Presse régionale : ne reste-t-il que des souvenirs ?

Presse régionale
Salah Dridi

Samedi 27 novembre 2021, une cinquantaine de professionnels des médias (enseignants de journalisme, directeurs de médias, journalistes,…) et des représentants de la société civile du gouvernorat de Bizerte commémoraient le premier anniversaire du décès de Salah Dridi, doyen de la presse régionale en Tunisie. L’occasion de débattre du souvenir de la presse régionale en Tunisie et de son nécessaire renouveau.

La presse régionale imprimée s’essouffle. Elle est quasiment en train de rendre l’âme. Le constat est sévère. Il est cependant réel. Samedi 27 novembre 2021, une cinquantaine de professionnels des médias (enseignants de journalisme, directeurs de médias, journalistes,…) et des représentants de la société civile du gouvernorat de Bizerte ont débattu largement de la question des conditions d’exercice de la presse régionale. Et ce, notamment après la révolution du 14 janvier 2021.

L’occasion était toute trouvée avec l’organisation d’un séminaire sur « La presse régionale: les problématiques et les défis ». Une rencontre tenue lors de la commémoration du premier anniversaire du décès de Salah Dridi (notre photo), doyen de la presse régionale en Tunisie.

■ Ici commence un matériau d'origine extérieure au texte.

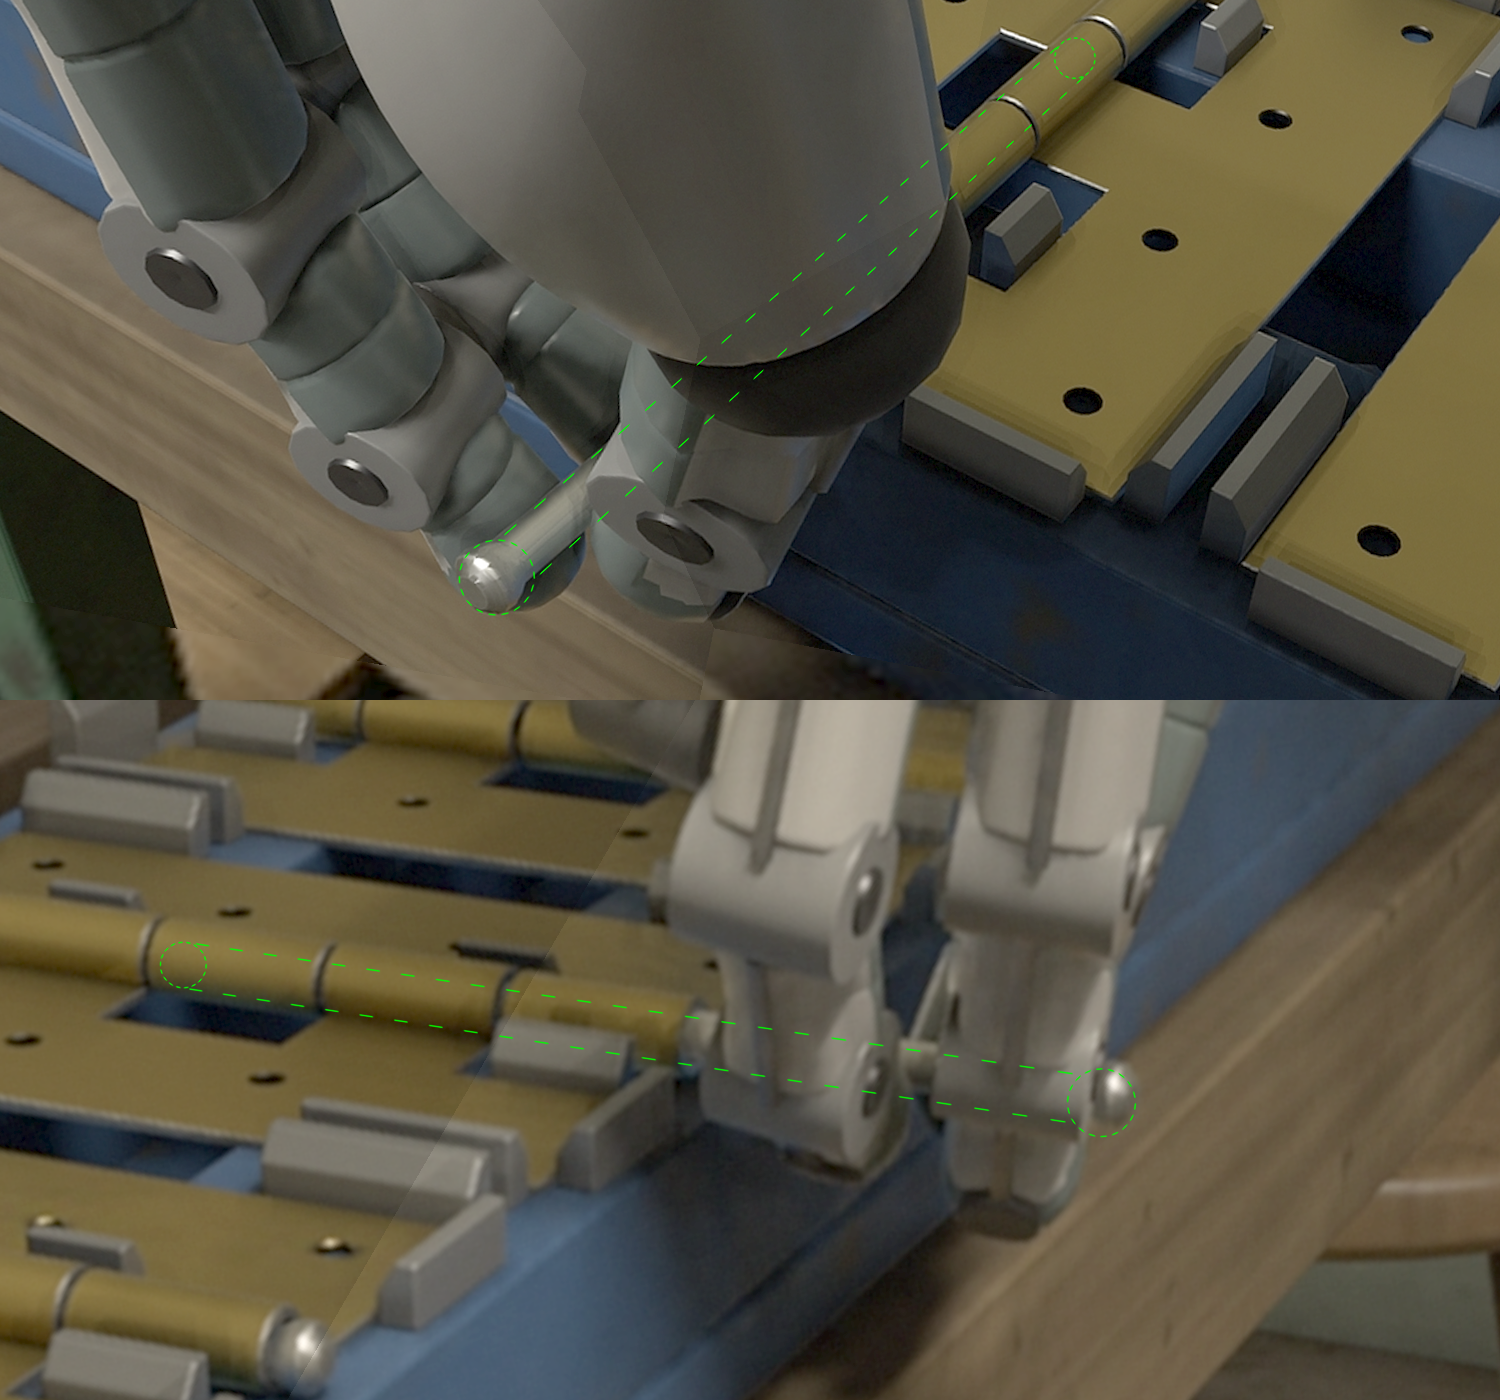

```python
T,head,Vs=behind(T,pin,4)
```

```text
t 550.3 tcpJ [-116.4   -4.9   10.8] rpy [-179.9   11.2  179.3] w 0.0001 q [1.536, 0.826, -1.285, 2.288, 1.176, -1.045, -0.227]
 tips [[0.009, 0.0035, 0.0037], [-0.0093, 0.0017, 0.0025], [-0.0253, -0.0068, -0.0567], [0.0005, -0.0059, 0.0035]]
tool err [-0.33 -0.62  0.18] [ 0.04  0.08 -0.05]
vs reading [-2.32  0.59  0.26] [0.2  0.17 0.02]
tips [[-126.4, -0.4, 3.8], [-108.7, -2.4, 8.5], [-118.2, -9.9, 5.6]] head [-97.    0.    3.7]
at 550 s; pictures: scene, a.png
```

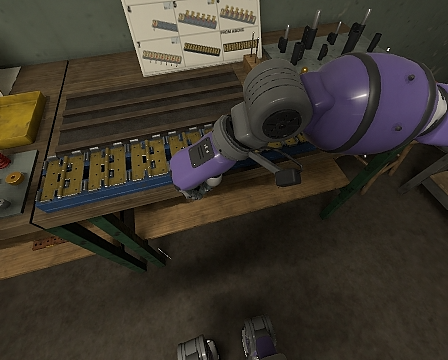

Ainsi, Salah Dridi créait, le 15 octobre 1967, le premier journal régional tunisien de l’ère de l’indépendance, « Le canal », à Bizerte. Un journal dont il présentait alors, en main propre, le premier numéro au leader Habib Bourguiba. Ce dernier était venu célébrer le quatrième anniversaire de l’évacuation de la ville par l’armée française.

Une obligation inscrite dans la loi

Ensuite, le journal a tenu tant bien que mal jusqu’à 2011. Date à laquelle nombre de journaux imprimés ont cessé du reste de paraître. Ou entamé ce qui ressemble à une longue traversée du désert. Pour les raisons qui n’ont pas manqué d’être citées. Dont un désengagement de l’Etat qui a cessé de prêter main forte à la presse imprimée en général. Car, auparavant, il offrait des annonces publicitaires et une dotation budgétaire qui permettaient de financer quelques menus dépenses.

En cause donc les aides de l’Etat à la presse qui sont une obligation inscrite dans la loi. C’est ce que soulignera, dans une intervention remarquée, Salaheddine Dridi, maître-assistant à l’Institut de Presse et des Sciences de l’information (IPSI) de Tunisie et ancien responsable du secteur de médias. En effet, afin de favoriser la diversité des opinions et la présence d’une presse rendant compte de cette diversité, l’article 32 de la Constitution de janvier 2014 stipule clairement que: « L’État garantit le droit à l’information et le droit d’accès à l’information » (Art. 32).

L’information un outil du développement

Et si l’ère du post-media offrait les moyens de relancer la presse régionale en Tunisie? Il s’agit des moyens que permet aujourd’hui l’internet avec sa panoplie de blogs, de réseaux sociaux et de journaux électroniques. La question posée par l’universitaire a suscité un long débat.

Un événement qui a été propice aux rencontres entre médiateurs de toutes les générations. Il permettait également de revenir notamment sur le vécu d’un journal régional, « Le canal ». S’il a connu bien des réussites, les difficultés ne manquèrent pas. En raison principalement d’entraves structurelles; dont l’exiguïté du marché et le manque de ressources publicitaires. Mais dont les promoteurs étaient des militants sincères. Et qui ont bénéficié d’un courant qui croyait, dur comme fer, que l’information ne pouvait être qu’un outil du développement. Salah Dridi est l’un d’entre eux.